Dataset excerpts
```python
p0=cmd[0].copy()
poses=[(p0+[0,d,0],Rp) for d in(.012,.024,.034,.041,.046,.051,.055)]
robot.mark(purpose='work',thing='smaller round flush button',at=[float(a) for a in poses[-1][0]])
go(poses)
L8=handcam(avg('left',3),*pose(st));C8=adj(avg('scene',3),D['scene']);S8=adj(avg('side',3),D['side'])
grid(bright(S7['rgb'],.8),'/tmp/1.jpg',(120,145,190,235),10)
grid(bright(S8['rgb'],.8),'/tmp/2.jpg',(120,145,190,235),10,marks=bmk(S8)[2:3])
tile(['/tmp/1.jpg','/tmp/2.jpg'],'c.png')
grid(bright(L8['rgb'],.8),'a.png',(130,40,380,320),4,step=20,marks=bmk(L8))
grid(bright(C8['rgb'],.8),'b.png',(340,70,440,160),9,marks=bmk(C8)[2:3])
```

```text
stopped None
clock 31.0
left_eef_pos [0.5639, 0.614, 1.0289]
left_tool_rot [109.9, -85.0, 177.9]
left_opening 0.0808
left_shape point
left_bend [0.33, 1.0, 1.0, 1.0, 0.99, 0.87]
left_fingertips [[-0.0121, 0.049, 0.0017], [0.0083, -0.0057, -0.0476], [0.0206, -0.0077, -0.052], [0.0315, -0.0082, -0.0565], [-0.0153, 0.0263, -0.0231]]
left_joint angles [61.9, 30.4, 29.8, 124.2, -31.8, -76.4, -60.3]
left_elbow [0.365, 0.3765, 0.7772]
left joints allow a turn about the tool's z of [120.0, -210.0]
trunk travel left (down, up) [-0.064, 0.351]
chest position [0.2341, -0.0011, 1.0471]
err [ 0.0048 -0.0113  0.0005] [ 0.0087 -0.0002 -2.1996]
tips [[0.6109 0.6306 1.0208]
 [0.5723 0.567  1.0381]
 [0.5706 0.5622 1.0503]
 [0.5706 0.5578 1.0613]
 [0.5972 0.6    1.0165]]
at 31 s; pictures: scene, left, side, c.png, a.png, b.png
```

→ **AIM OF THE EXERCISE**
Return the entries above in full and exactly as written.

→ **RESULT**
```python
p0=cmd[0].copy()
poses=[(p0+[0,d,0],Rp) for d in(.012,.024,.034,.041,.046,.051,.055)]
robot.mark(purpose='work',thing='smaller round flush button',at=[float(a) for a in poses[-1][0]])
go(poses)
L8=handcam(avg('left',3),*pose(st));C8=adj(avg('scene',3),D['scene']);S8=adj(avg('side',3),D['side'])
grid(bright(S7['rgb'],.8),'/tmp/1.jpg',(120,145,190,235),10)
grid(bright(S8['rgb'],.8),'/tmp/2.jpg',(120,145,190,235),10,marks=bmk(S8)[2:3])
tile(['/tmp/1.jpg','/tmp/2.jpg'],'c.png')
grid(bright(L8['rgb'],.8),'a.png',(130,40,380,320),4,step=20,marks=bmk(L8))
grid(bright(C8['rgb'],.8),'b.png',(340,70,440,160),9,marks=bmk(C8)[2:3])
```

```text
stopped None
clock 31.0
left_eef_pos [0.5639, 0.614, 1.0289]
left_tool_rot [109.9, -85.0, 177.9]
left_opening 0.0808
left_shape point
left_bend [0.33, 1.0, 1.0, 1.0, 0.99, 0.87]
left_fingertips [[-0.0121, 0.049, 0.0017], [0.0083, -0.0057, -0.0476], [0.0206, -0.0077, -0.052], [0.0315, -0.0082, -0.0565], [-0.0153, 0.0263, -0.0231]]
left_joint angles [61.9, 30.4, 29.8, 124.2, -31.8, -76.4, -60.3]
left_elbow [0.365, 0.3765, 0.7772]
left joints allow a turn about the tool's z of [120.0, -210.0]
trunk travel left (down, up) [-0.064, 0.351]
chest position [0.2341, -0.0011, 1.0471]
err [ 0.0048 -0.0113  0.0005] [ 0.0087 -0.0002 -2.1996]
tips [[0.6109 0.6306 1.0208]
 [0.5723 0.567  1.0381]
 [0.5706 0.5622 1.0503]
 [0.5706 0.5578 1.0613]
 [0.5972 0.6    1.0165]]
at 31 s; pictures: scene, left, side, c.png, a.png, b.png
```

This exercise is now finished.